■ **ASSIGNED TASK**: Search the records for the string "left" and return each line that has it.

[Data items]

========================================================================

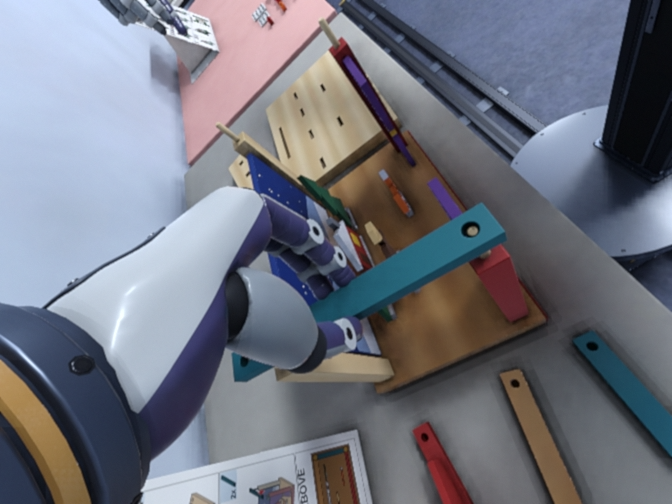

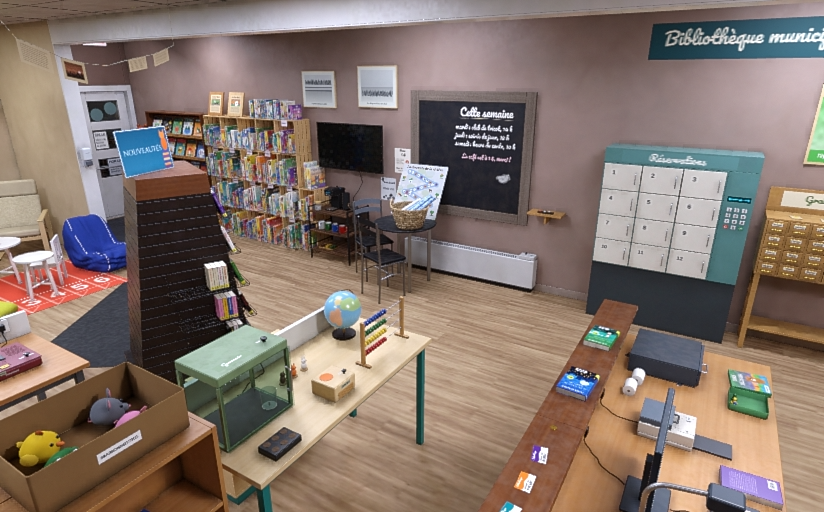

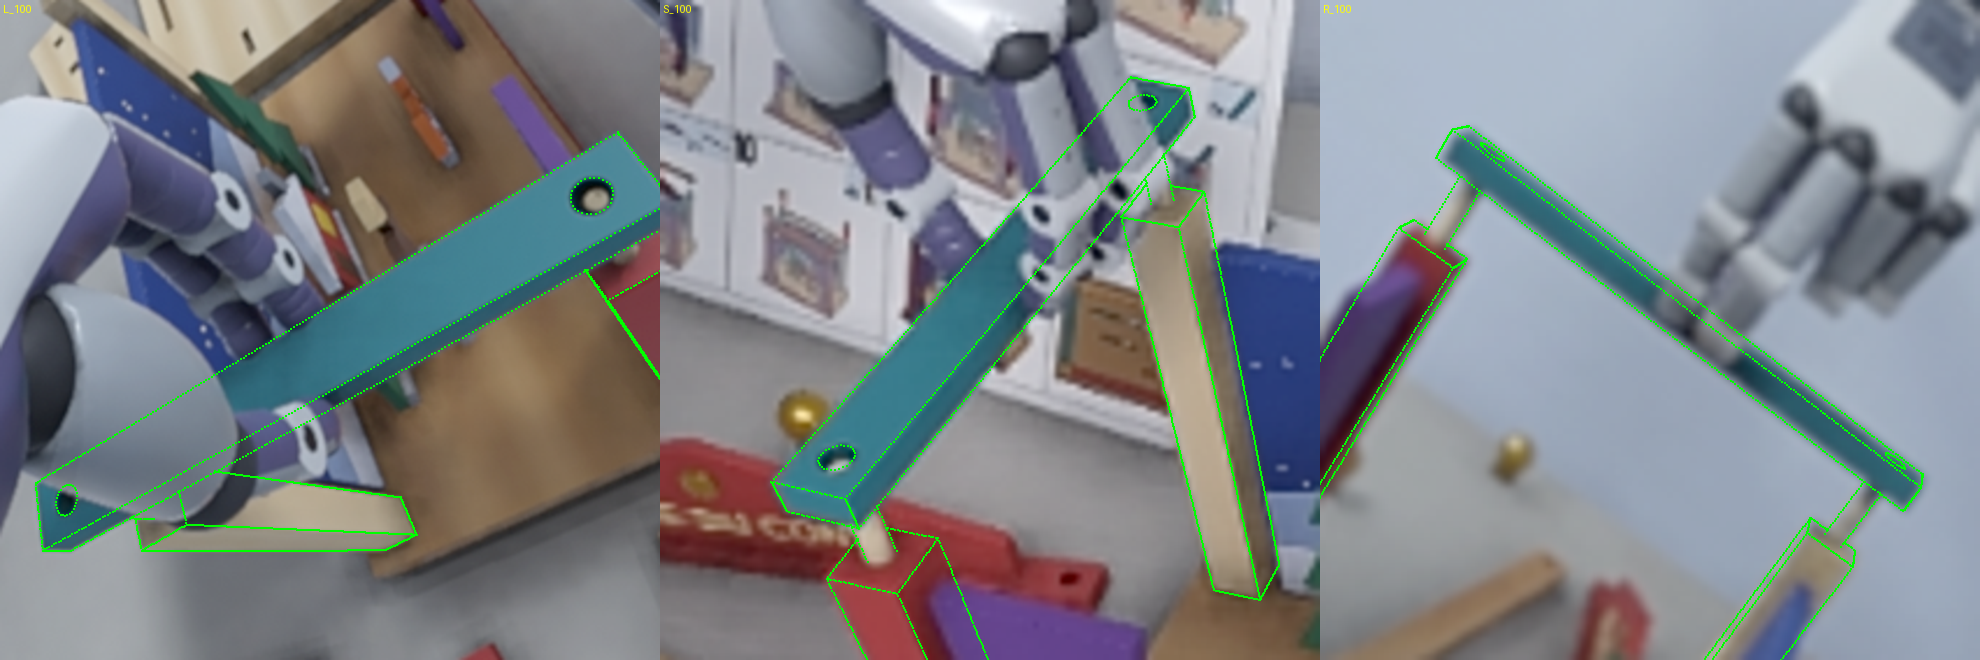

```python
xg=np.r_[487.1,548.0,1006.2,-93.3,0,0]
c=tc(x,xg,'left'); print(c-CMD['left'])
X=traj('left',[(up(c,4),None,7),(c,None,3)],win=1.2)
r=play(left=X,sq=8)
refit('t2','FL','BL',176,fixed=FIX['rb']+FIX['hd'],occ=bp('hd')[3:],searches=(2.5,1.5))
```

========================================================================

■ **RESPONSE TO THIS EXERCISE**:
c=tc(x,xg,'left'); print(c-CMD['left'])
X=traj('left',[(up(c,4),None,7),(c,None,3)],win=1.2)
r=play(left=X,sq=8)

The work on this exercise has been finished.